Et c’était touchant de voir ce sublime artiste, traité en écolier par le vieillard, recommencer patiemment le passage dont l’exécution avait paru défectueuse, et faire, pour les vieux meubles de la maison, pour les rosiers grimpants de la fenêtre, pour les oiseaux du jardin, une musique céleste que le public fanatisé eût écoutée à genoux. Puis, l’automne approchant, il reparaissait à Vienne, et reprenait ses tournées artistiques à travers le continent.

Comblé d’honneurs, riche de gloire et d’argent, il était arrivé à la trentaine sans que jamais son front eût été assombri par un déboire ou par une peine. C’est alors que, cédant aux sollicitations du célèbre manager Burnstett, il se décida à traverser l’Océan et aller jouer en Amérique.

Il avait cependant exprimé le désir de faire, avant de partir, un séjour de quelques semaines en Angleterre. Le prince de Galles, qui s’était toujours montré son admirateur passionné, l’avait invité à venir chasser en Écosse. Mais, tout d’abord, le prince désirait offrir à la Reine, qui n’avait jamais entendu Marackzy, l’enchantement de cette virtuosité sans rivale.

La fête eut lieu à Windsor. Des invitations en très petit nombre avaient été lancées, et des folies avaient été faites pour obtenir d’être compté parmi les élus. Lorsque Sténio parut dans le salon, son violon à la main, un murmure doux, caressant, ailé : celui de toutes les femmes groupées autour de la souveraine, passa dans le silence, et fit frissonner le musicien. Il sourit et, sans lever les yeux, frappant un coup léger avec son archet, pour prévenir son accompagnateur qu’il était prêt, il commença.

Il jouait une rêverie aux harmonies mélancoliques, exprimant les plaintes d’une âme souffrante prête à quitter la terre, et qu’il avait intitulée le Chant du Cygne.
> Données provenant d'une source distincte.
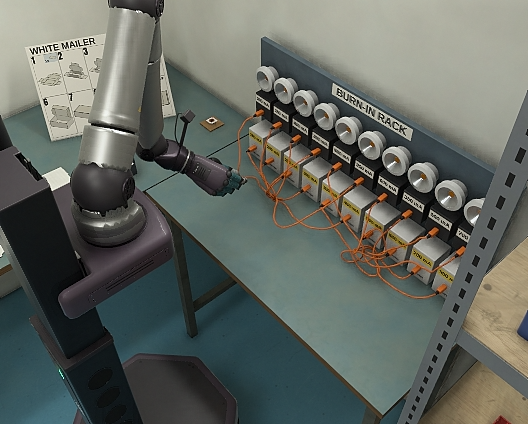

Sous ses doigts merveilleux, les souvenirs du passé heureux, fêtes joyeuses et brillantes, alternaient avec les réalités déchirantes du présent désolé. Ce n’était plus le violon qui chantait, c’était le cœur blessé lui-même qui exhalait ses regrets suprêmes avec ses derniers soupirs.

Sténio, les paupières baissées, ainsi qu’à son habitude, oublieux de tout ce qui l’entourait, et comme concentré dans l’exécution de son morceau, faisait entendre les dernières notes, pures comme un souffle d’ange remontant vers le ciel, lorsqu’un profond sanglot, rompant le silence religieux de l’auditoire charmé, lui fit lever les yeux.

D’un regard, il parcourut la salle étincelante de lumières, de parures et de fleurs et, à deux pas de lui, au premier rang, le visage bouleversé par l’émotion, les joues ruisselantes de larmes, il aperçut une jeune fille. Les mains croisées, comme en prière, elle restait immobile. Pour elle, la terre avait disparu. Emportée par l’inspiration du sublime musicien, elle planait dans les espaces sacrés de la poésie éternelle. Des voix célestes charmaient ses oreilles, une douceur infinie pénétrait son âme, et elle souhaitait de rester toujours ainsi, à écouter ce divin concert.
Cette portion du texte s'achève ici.